Bruce extended his hand and shook Sebeck’s and Price’s enthusiastically. “Brilliant! Best of luck on your quest, and don’t forget if any darknet reporter asks you, we’re going to be replicating this shop in Queensland come December. Cheers, mate!”

Price pulled Sebeck away and they joined up with Ross near the doorway.

Sebeck shrugged. “What’s going on?”

Ross jabbed at the photo that was following them around in D-Space. “Just look. They’re encircling us.”

“Who is?”

“Serious people.”

Sebeck studied the image. “Where did you get this?”

We have two security drones orbiting this county, and we’ve come under aerial surveillance ourselves.”

“What am I looking at?”

“Let’s find a more private place to talk.” Ross motioned for them to follow. They exited the micro-fabrication shop and moved along the crowded sidewalk. Everyone looked busy on some private errand, but even as they walked, they could see news was traveling quickly through the townspeople. Photos, videos, and messages were flying through the darknet.

Ross stopped in mid-sidewalk. “News travels fast.”

Sebeck could see the feed alert appear in his HUD display: Greeley Blockaded by Security Forces. It was a highest priority alert, quickly getting upvoted. He knew that soon the system would automatically put someone in charge of dealing with it. “We’ve been surrounded?” He more closely examined the virtual photo floating in D-Space.

Ross pointed at creeks, rivers, and roads at the edge of the county. “Three-mile radius. They’re setting up checkpoints on all roads, and they’ve got unmanned surveillance drones watching the terrain. They’re cutting power lines, communications—all connection to the outside world. And we’re not the only ones. . . .”

Ross presented a digital map of the Midwestern U.S. “There are news feeds reporting similar blockades of towns in Missouri, Kansas, Nebraska, Ohio, Indiana. . . . It’s a carefully orchestrated campaign to isolate darknet communities.”

Sebeck studied the map. “And we’re at the center of it.”

Ross tilted his head. “So we are.” He looked up. “Does that mean the Daemon had advance notice of this?”

“You mean because the Thread was keeping me here?”

Price shook his head sadly. “Dude, why the hell wouldn’t it just warn us? Now we’re trapped here—surrounded by . . . ?” He looked to Ross.

“Corporate military would be my guess.”

Sebeck was at a loss. “But they can’t just—”

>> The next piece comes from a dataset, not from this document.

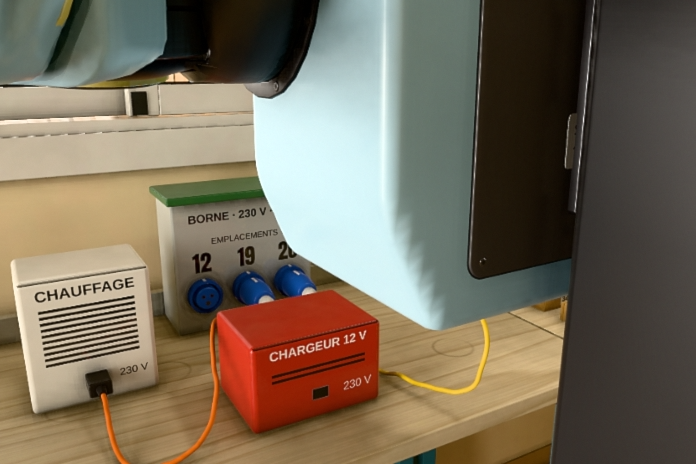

“Check your history, Pete. This wouldn’t be the first time corporate combinations attacked people in the United States. Based on the brain scans of that so-called insurgent you brought in, and the scans of others captured elsewhere, it looks like we’re facing a who’s who of mercenary companies that have supported repressive regimes around the world.” Ross was clicking on D-Space, examining feeds and quickly reading. “Here’s a high-rep journo with pictures of armored cars coming in by train, at night under tarpaulins. Light attack helicopters . . .”

Sebeck leaned in to look. “How can they get away with this? Where the hell is the U.S. military? Where is the government?”

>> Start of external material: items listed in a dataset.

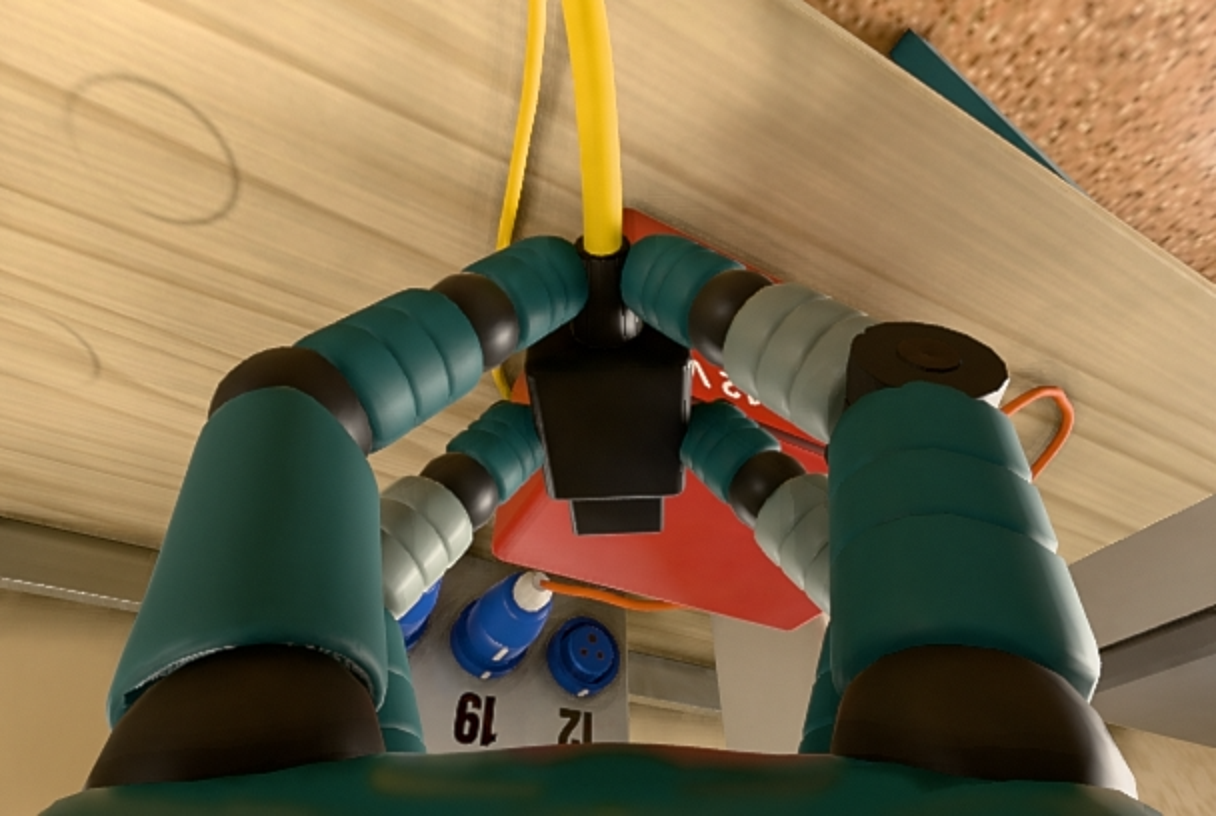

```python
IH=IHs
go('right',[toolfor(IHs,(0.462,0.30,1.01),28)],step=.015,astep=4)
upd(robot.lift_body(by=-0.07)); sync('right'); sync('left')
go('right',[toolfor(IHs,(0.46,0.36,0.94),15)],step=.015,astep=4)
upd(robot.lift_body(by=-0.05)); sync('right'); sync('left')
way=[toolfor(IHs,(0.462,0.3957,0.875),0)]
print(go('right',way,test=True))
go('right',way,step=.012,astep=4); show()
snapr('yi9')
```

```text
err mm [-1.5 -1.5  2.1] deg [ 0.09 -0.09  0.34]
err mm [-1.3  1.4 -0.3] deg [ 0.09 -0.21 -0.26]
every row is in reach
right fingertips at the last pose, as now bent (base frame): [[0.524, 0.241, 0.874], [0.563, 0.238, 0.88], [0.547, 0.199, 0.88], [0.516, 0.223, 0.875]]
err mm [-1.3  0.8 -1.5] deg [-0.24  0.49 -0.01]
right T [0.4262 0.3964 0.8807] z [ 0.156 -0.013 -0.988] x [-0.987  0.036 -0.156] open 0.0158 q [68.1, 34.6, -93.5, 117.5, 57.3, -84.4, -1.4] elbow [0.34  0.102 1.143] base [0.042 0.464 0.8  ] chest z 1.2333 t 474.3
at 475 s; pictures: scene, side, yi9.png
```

Price leaned in as well. “Check out the media blitz they’ve been putting on nonstop. ‘Anarchy in rural America’—the economy spiraling downward. They’re making people desperate for security.”

Sebeck pondered their situation. “We need the National Guard.”

Ross shook his head. “I don’t think we can count on government intervention to help us, Pete. Something’s going on behind the scenes. Something we can’t see.”

Price threw up his hands. “So what does that mean? Internment camps? Worse?”

Sebeck sat down on a nearby public bench and put his head in his hands. “So they cut the power, but we still have electricity because we’ve been using local sources.”

“Right.”

“And we still have communications with one another and the outside world because we’re using a wireless mesh network.”

“Yes—although, I imagine they’ll have electronic warfare people trying to locate and destroy all the nodes on our perimeter as soon as possible.”

Price interjected. “But the factions outside the quarantine will keep throwing down more to keep us connected. And infrastructure defense factions will get involved in this at some point.”